Após várias reuniões com representantes das secretarias de Saúde do Estado e do Município, em que se discutiu a crise no sistema público de saúde, especialmente no atendimento aos pacientes com sofrimento psíquico, o Forum decidiu apelar ao MPF, diante da inércia do Poder Público.

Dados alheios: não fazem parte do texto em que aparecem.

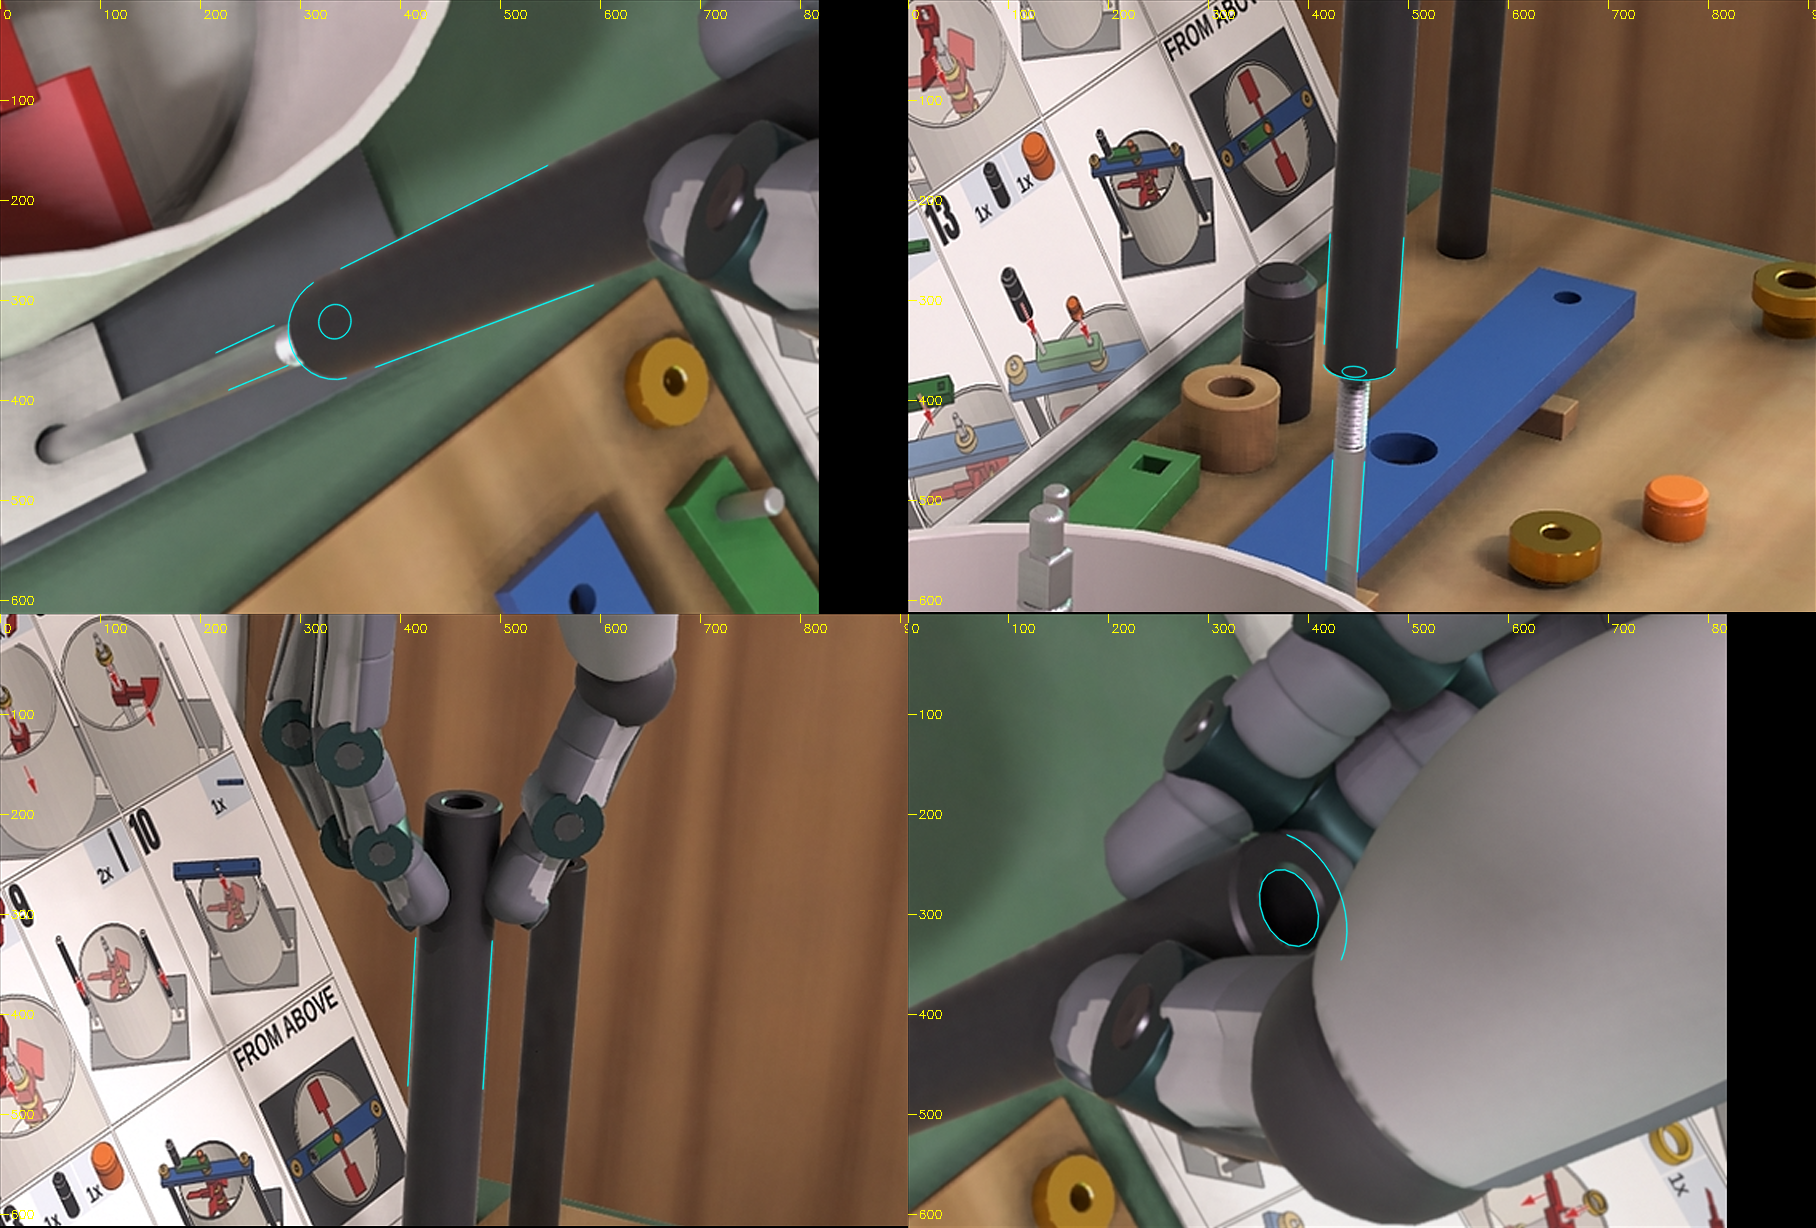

De acordo com o deputado Luiz Castro, a situação se agravou com a desativação do Centro Psiquiátrico Eduardo Ribeiro (CPER) , que hoje funciona apenas com serviço de emergência psiquiátrica e observação. Mas o estado é de abandono, com instalações deterioradas, leitos danificados e falta de medicamentos. “o atendimento é inadequado e desumano”, denuncia o deputado.

Com o fechamento do CPER e diante de uma ausência de oferta de serviços de saúde mental, o Fórum aponta um aumento de casos de pacientes em situação de rua, sem assistência garantida pelo Estado e Município de Manaus. Alguns casos atendidos pelo poder público foram realizados apenas porque houve a intervenção do Ministério Público.

Já os Centros de Atendimento Psicossocial (Caps), segundo o deputado Luiz Castro, não tem capacidade para atender a demanda de pacientes com transtornos mentais, nem possuem profissionais suficientes. Atualmente, funcionam apenas quatro Caps em Manaus, mas faltam nas farmácias desses centros, medicamentos básicos como Rispiridona, Prometazina, Fluoxetina, Carbonato de Lítio, Haloperido.

Os usuários em crise acabam sendo encaminhados para a emergência psiquiátrica, enquanto que os pacientes que apresentam algum comportamento agressivo, são encaminhados para outros serviços.

Na representação, os autores pedem ao MPF o cumprimento da Lei Federal 10.216/2001 e da Lei Estadual 3177/2007, que protegem os direitos das pessoas portadoras de transtornos mentais e direcionam aos respectivos modelos de assistência em saúde mental, ou seja, que se implemente a Lei da Reforma Psiquiátrica no Estado do Amazonas.